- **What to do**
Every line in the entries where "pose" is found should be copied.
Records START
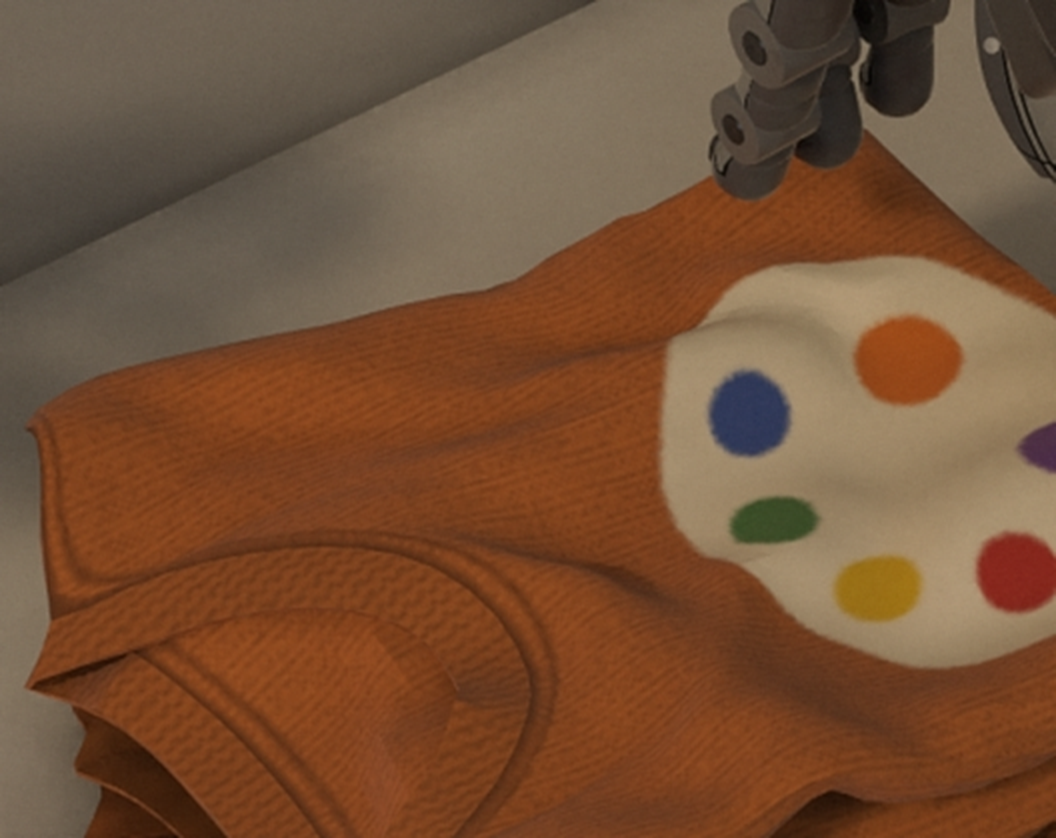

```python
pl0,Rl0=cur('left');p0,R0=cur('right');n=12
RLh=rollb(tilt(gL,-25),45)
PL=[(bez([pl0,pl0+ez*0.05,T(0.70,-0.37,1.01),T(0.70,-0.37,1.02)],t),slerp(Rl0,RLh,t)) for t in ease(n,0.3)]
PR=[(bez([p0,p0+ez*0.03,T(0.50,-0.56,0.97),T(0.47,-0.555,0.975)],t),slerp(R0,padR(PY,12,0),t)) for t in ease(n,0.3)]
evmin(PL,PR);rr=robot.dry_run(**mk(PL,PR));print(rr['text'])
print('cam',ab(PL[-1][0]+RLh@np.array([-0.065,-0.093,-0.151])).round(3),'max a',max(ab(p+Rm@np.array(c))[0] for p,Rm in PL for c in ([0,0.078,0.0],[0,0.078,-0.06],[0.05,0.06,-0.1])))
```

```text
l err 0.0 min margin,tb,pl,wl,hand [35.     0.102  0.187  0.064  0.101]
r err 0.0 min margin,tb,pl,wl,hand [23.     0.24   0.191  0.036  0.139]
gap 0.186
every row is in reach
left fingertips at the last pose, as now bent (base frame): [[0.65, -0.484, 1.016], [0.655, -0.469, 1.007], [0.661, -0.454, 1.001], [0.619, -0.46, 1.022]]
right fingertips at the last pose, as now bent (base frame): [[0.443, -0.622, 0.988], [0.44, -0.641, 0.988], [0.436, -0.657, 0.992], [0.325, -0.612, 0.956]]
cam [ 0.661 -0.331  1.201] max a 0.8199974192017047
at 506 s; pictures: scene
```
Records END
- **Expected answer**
left fingertips at the last pose, as now bent (base frame): [[0.65, -0.484, 1.016], [0.655, -0.469, 1.007], [0.661, -0.454, 1.001], [0.619, -0.46, 1.022]]
right fingertips at the last pose, as now bent (base frame): [[0.443, -0.622, 0.988], [0.44, -0.641, 0.988], [0.436, -0.657, 0.992], [0.325, -0.612, 0.956]]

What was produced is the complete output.